説明

磁気転写方法および磁気転写装置

【課題】 磁気転写によって、磁気パターンの位置によらずに高品位の転写パターンを磁気転写用マスター担体からスレーブ媒体へ転写する。
【解決手段】 リング型ヘッド電磁石を、スレーブ媒体の上面あるいは下面側の少なくとも一方に配設し、スレーブ媒体あるいは電磁石をトラック方向に回転させ、スレーブ媒体面のトラック方向に磁界を印加することにより、あらかじめスレーブ媒体磁化をトラック方向に初期直流磁化した後、磁気転写用マスター担体と上記初期直流磁化したスレーブ媒体とを密着させスレーブ媒体面の初期直流磁化方向と逆向きのトラック方向に転写用磁界を印加させて、磁気転写を行う磁気転写方法。

【発明の詳細な説明】
【0001】
【発明の属する技術分野】本発明は、磁気記録媒体に多くの情報を一度に記録する方法に関し、とくに大容量、高記録密度の磁気記録媒体への記録情報の転写方法に関する。
【0002】
【従来の技術】デジタル画像の利用の進展等で、パソコン等で取り扱う情報量が飛躍的に増加している。情報量の増加によって、情報を記録する大容量で安価で、しかも記録、読み出し時間の短い磁気記録媒体が求められている。ハードディスク等の高密度記録媒体や、ZIP(アイオメガ社)に代表される高密度のフロッピー(登録商標)ディスク型の磁気記録媒体では、一般のフロッピーディスクに比べて情報記録領域は狭トラックで構成されており、狭いトラック幅を正確に磁気ヘッドを走査し、信号の記録と再生を高S/N比で行うためには、トラッキングサーボ技術を用いて正確な走査を行うことが必要である。そこで、ハードディスク、リムーバル型の磁気記録媒体のような大容量の磁気記録媒体では、ディスクの1周のなかである間隔でトラッキング用のサーボ信号やアドレス情報信号、再生クロック信号等が記録された、いわゆるプリフォーマットがなされている。

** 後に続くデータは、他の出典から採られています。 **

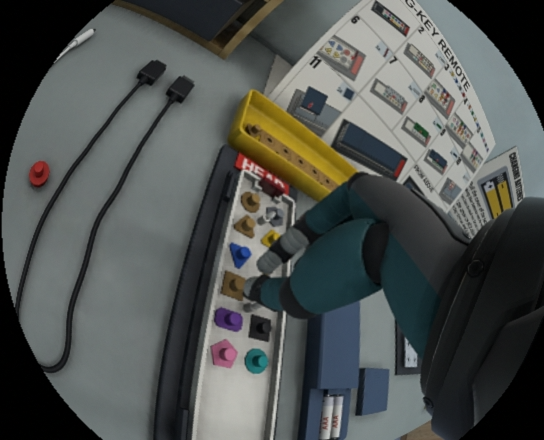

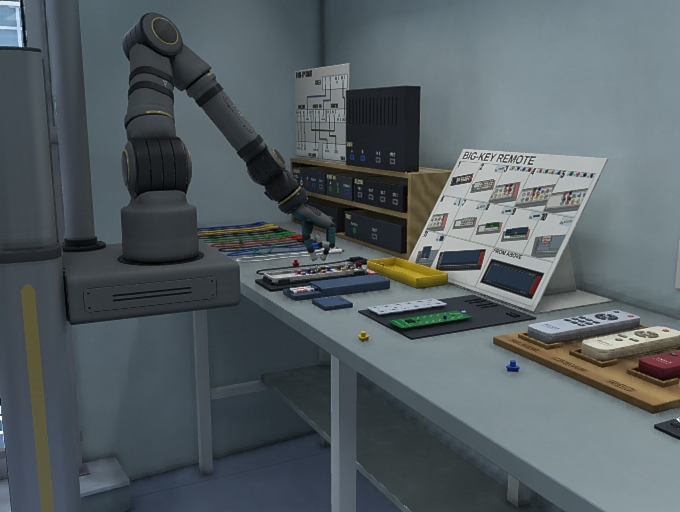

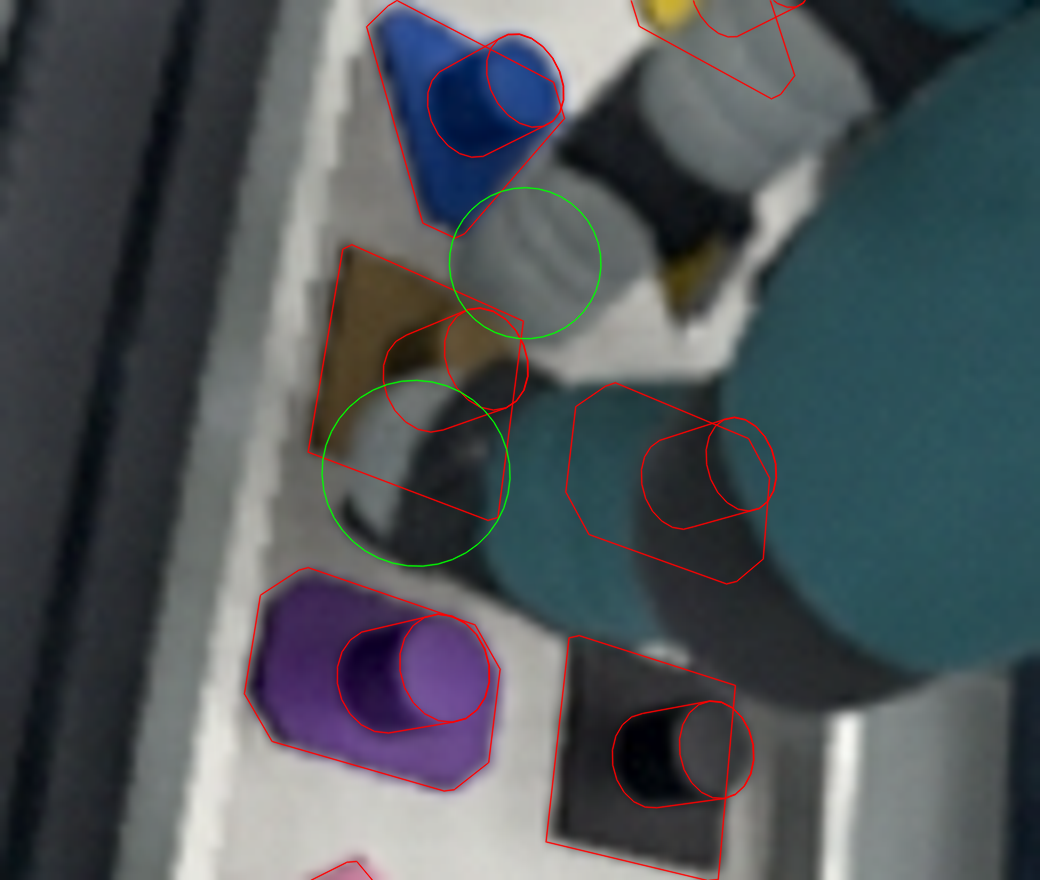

【0003】磁気ヘッドはこのプリフォーマットの信号を読みとって自己の位置を修正することで正確にトラック上を走行することが可能となっている。現在のプリフォーマットはディスクを専用のサーボ記録装置を用いて、1枚ずつ、1トラックずつ記録して作製される。サーボ記録装置は高価であること、プリフォーマット作製に長時間を要するために製造に長時間を要し、製造コストにも影響を及ぼすという問題があった。
【0004】そこで、1トラックずつプリフォーマットを行わずに磁気転写で行う方式も提案されている。例えば、特開昭63−183623号公報、特開平10−40544号公報、および特開平10−269566号公報に転写技術が紹介されている。しかしながら、磁気転写方法において転写時に印加する磁界の条件およびその磁界を発生するための具体的な手段をはじめとして、実際に即した提案は行われてこなかった。

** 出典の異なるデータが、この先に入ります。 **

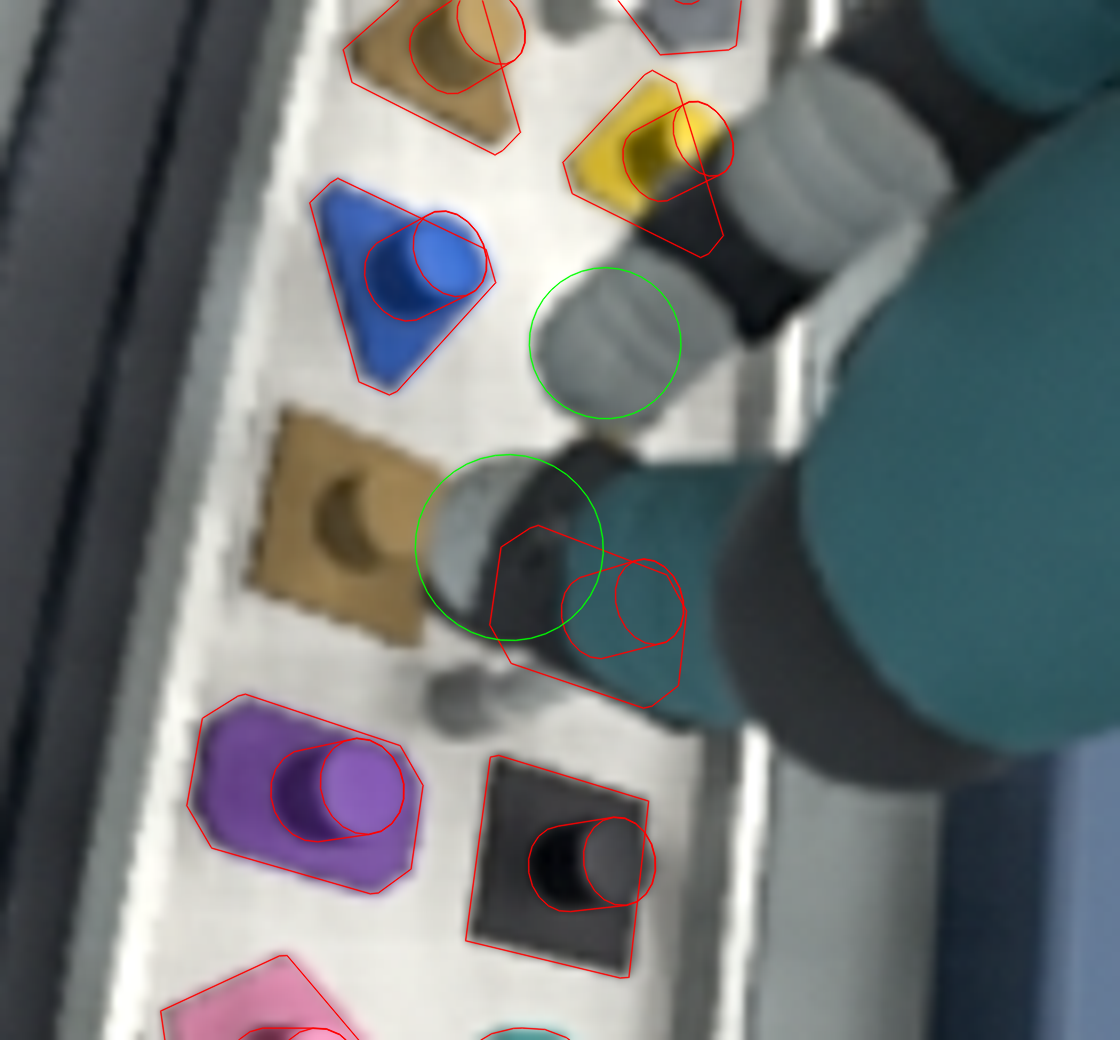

【0005】また、こうした従来の問題点を解決する記録方法として、特開昭63−183623号公報や特開平10−40544号公報において、基体の表面に情報信号に対応する凹凸形状が形成され、凹凸形状の少なくとも凸部表面に強磁性薄膜が形成された磁気転写用マスター担体の表面を、強磁性薄膜あるいは強磁性粉塗布層が形成されたシート状もしくはディスク状磁気記録媒体の表面に接触、あるいはさらに交流バイアス磁界、あるいは直流磁界を印加して凸部表面を構成する強磁性材料を励磁することによって、凹凸形状に対応する磁化パターンを磁気記録媒体に記録する方法が提案されている。

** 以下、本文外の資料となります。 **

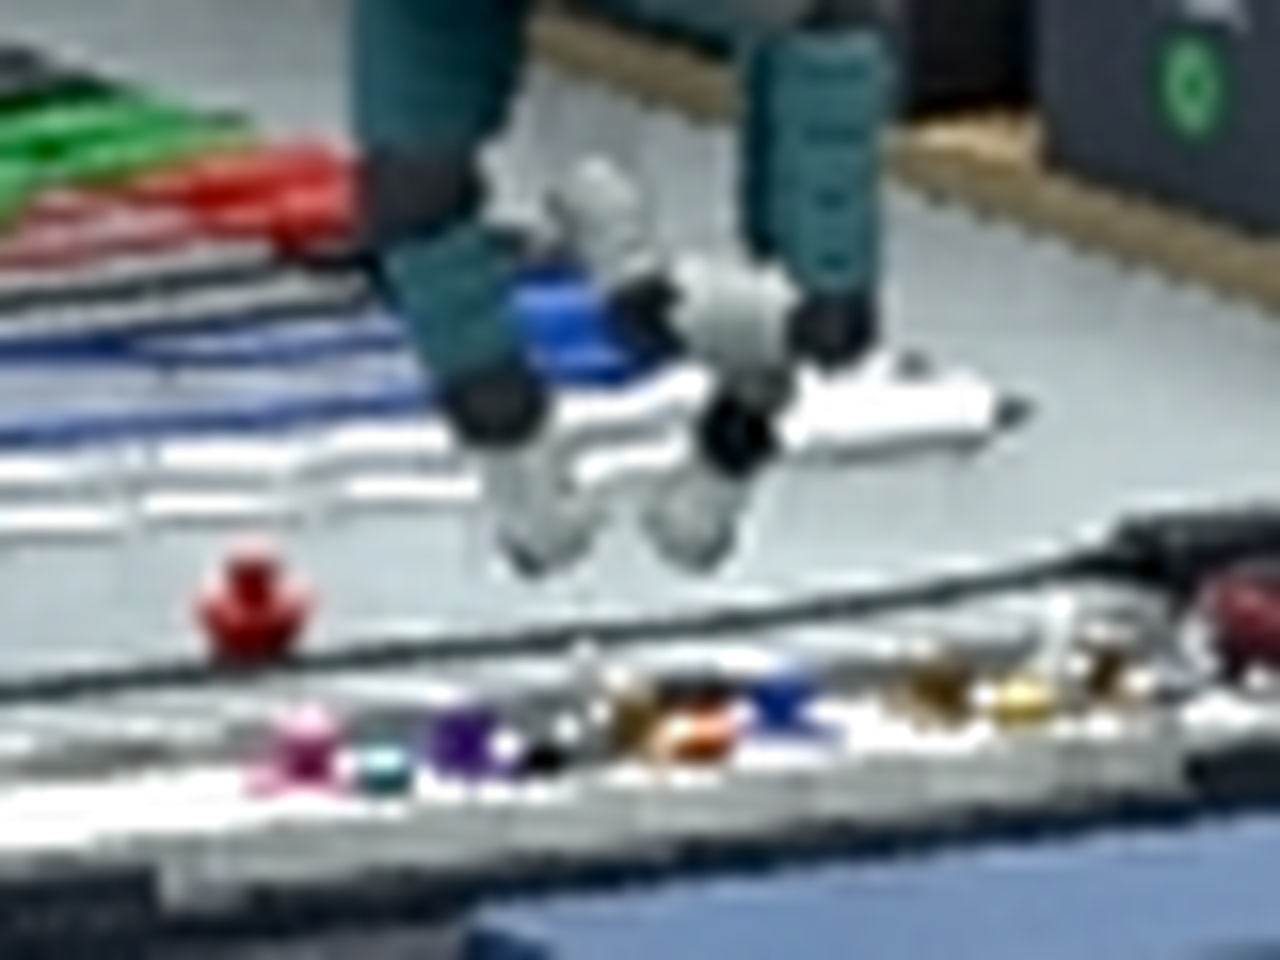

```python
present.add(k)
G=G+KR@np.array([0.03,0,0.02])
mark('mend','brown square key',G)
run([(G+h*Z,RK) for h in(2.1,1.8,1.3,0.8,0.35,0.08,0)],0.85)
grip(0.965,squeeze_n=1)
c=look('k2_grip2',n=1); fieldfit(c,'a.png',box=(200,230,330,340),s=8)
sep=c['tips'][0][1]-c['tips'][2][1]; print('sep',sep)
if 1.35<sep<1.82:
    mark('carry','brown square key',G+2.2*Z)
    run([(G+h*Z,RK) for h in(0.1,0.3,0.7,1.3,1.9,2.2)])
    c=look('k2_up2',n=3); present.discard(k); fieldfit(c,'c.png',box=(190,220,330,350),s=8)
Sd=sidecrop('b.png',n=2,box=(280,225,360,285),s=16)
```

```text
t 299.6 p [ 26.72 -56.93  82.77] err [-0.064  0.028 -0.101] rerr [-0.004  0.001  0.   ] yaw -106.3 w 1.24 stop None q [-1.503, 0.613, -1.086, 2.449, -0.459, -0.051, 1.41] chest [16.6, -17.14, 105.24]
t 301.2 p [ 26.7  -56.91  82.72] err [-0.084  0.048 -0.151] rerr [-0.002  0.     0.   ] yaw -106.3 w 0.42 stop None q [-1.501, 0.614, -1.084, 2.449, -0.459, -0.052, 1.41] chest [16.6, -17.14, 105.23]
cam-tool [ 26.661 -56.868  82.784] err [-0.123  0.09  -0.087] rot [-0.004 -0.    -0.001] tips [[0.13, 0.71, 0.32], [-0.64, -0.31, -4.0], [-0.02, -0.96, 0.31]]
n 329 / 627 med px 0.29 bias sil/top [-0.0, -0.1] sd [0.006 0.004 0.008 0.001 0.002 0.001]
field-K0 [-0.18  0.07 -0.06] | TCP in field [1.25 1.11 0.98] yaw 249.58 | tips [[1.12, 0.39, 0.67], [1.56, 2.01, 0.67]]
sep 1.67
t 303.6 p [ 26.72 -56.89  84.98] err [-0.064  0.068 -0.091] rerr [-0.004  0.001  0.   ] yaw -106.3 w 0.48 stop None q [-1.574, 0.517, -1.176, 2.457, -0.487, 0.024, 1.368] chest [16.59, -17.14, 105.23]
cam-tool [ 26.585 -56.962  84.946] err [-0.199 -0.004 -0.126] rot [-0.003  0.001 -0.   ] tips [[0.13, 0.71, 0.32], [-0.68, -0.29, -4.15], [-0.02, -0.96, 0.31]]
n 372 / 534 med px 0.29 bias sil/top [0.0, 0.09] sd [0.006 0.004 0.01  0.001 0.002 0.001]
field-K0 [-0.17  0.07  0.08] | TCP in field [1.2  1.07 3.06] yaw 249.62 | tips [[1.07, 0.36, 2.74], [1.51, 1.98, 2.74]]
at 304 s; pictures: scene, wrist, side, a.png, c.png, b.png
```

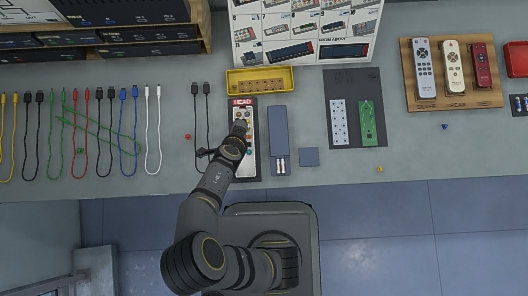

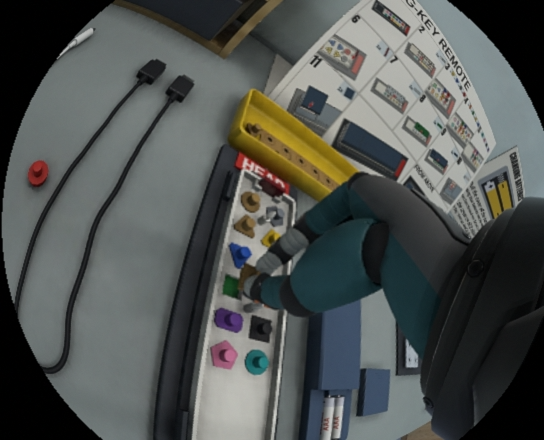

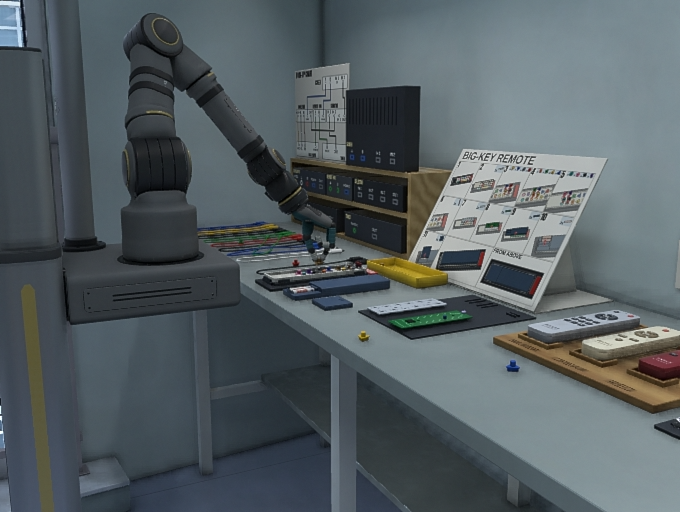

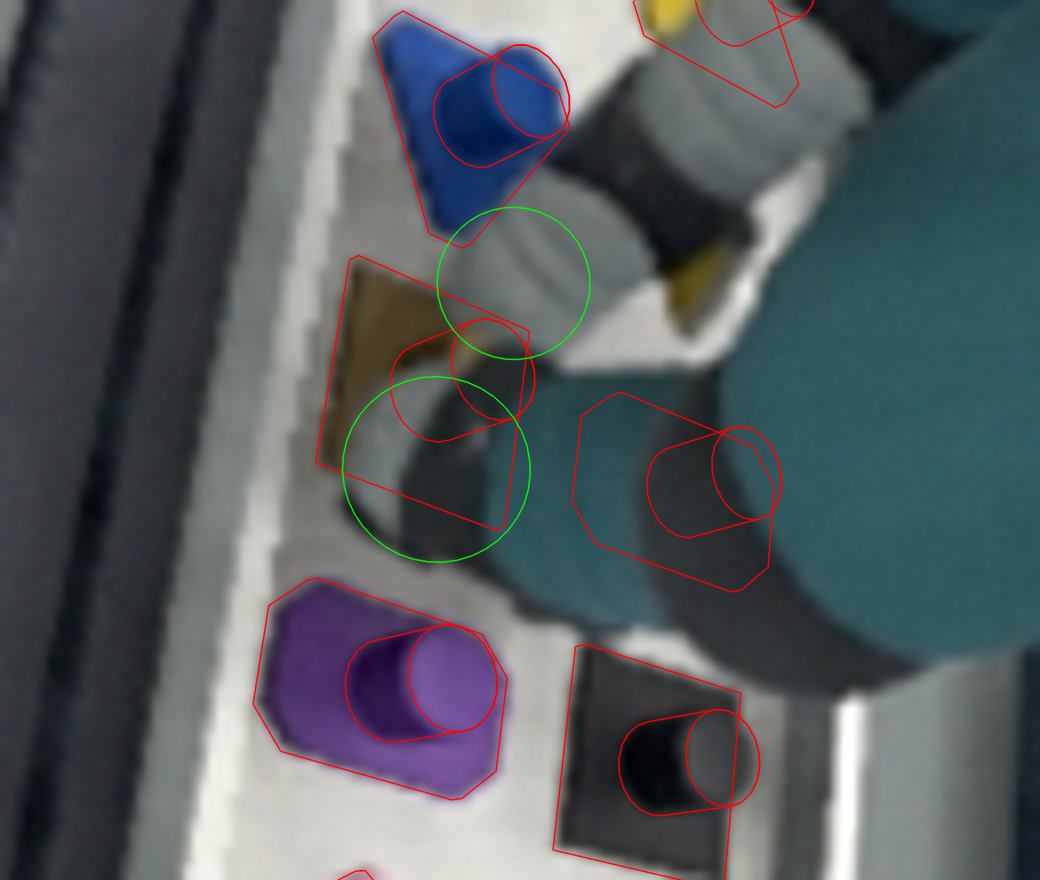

【0006】この方法では、磁気転写用マスター担体の凸部表面をプリフォーマットすべき磁気記録媒体、すなわちスレーブ媒体に密着させて同時に凸部を構成する強磁性材料を励磁することにより、スレーブ媒体に所定のフォーマットを形成する転写による方法であり、磁気転写用マスター担体とスレーブ媒体との相対的な位置を変化させることなく静的に記録を行うことができ、正確なプリフォーマット記録が可能であるという特徴を有している。しかも記録に要する時間も極めて短時間であるという特徴を有している。すなわち、前述した磁気ヘッドから記録する方法では、通常数分から数十分は必要であり、且つ記録容量に比例して転写に要する時間はさらに長くなるという問題があったが、この磁気転写法であると、記録容量や記録密度に関係なく1秒以下で転写を完了させることができると言う特徴と有している。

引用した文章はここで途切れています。